New Research to Explore 'On and Off' Switch for CAR T-Cell Therapy


Nanoparticles that act as an ‘on and off’ switch could help improve the safety and efficacy of CAR T-cell therapy.

Researchers are working on an “on and off” switch to improve the safety and efficacy of chimeric antigen receptor (CAR) T-cell therapy and counter the treatment’s potential negative effects, according to a Notre Dame press release.

CAR T-cell therapy, which has been hailed as the “fifth pillar” of cancer treatment, is a novel treatment method that involves genetically engineering T-cells to target and kill cancer. However, serious missteps can occur with CAR T-cell therapy, including an off-target effect in which CAR T-cells attack off-target sites while completing their job.

To improve the safety and efficacy of this therapy, Notre Dame researchers are focusing on the use of nanoparticle-enabled technologies for CAR T-cell therapy in breast cancer. However, it has the potential to be applicable to other cancers that cause solid tumors to form as well.

According to the press release, the research team will create nanoparticles that act as an “on and off” switch to better control the risks of using traditional CAR T-cell therapy.

To do this, the researchers will develop a double-sided nanoparticle designed for 1 part to bind to the surface of a tumor while the other part can capture and activate the CAR T-cells. This nanoparticle will serve as a biomarker for CAR T-cells to identify the cancerous tumor but will dissipate from the tumor surface after a period of time, acting as an “off” switch for the modified CAR T-cells.
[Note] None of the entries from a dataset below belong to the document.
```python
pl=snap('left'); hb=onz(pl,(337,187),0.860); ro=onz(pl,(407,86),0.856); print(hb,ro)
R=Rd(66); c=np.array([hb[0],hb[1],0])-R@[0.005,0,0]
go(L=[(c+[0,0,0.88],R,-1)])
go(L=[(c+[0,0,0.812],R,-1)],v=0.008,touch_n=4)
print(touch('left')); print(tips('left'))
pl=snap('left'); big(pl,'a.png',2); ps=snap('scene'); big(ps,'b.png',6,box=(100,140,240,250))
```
Additionally, the researchers plan to further improve the way CAR T-cell therapy is administered by using universal CAR T- (uCAR T) cells, which will make the process more efficient. When CAR T-cells are removed from a specific patient, it can take approximately 30 days to complete before administering treatment. Because uCAR T-cells are not derived from individual patients, they will be more readily available.

“Besides the safety risks of using the typical CAR T-cell therapy, it is also time consuming to develop and there is little control over the speed at which CAR T-cells kill a tumor,” Prakash D. Nallathamby, PhD, research assistant professor of aerospace and mechanical engineering, said in a press release. “Through this research, our goal is to address each of these concerns by using uCAR-T cells in combination with our proprietary modular double-sided nanoparticles to create a more manageable process for those giving and receiving the treatment.”


Developing an ‘On and Off’ Switch for Breast Cancer Treatment [news release]. Notre Dame’s website. Accessed August 20, 2018.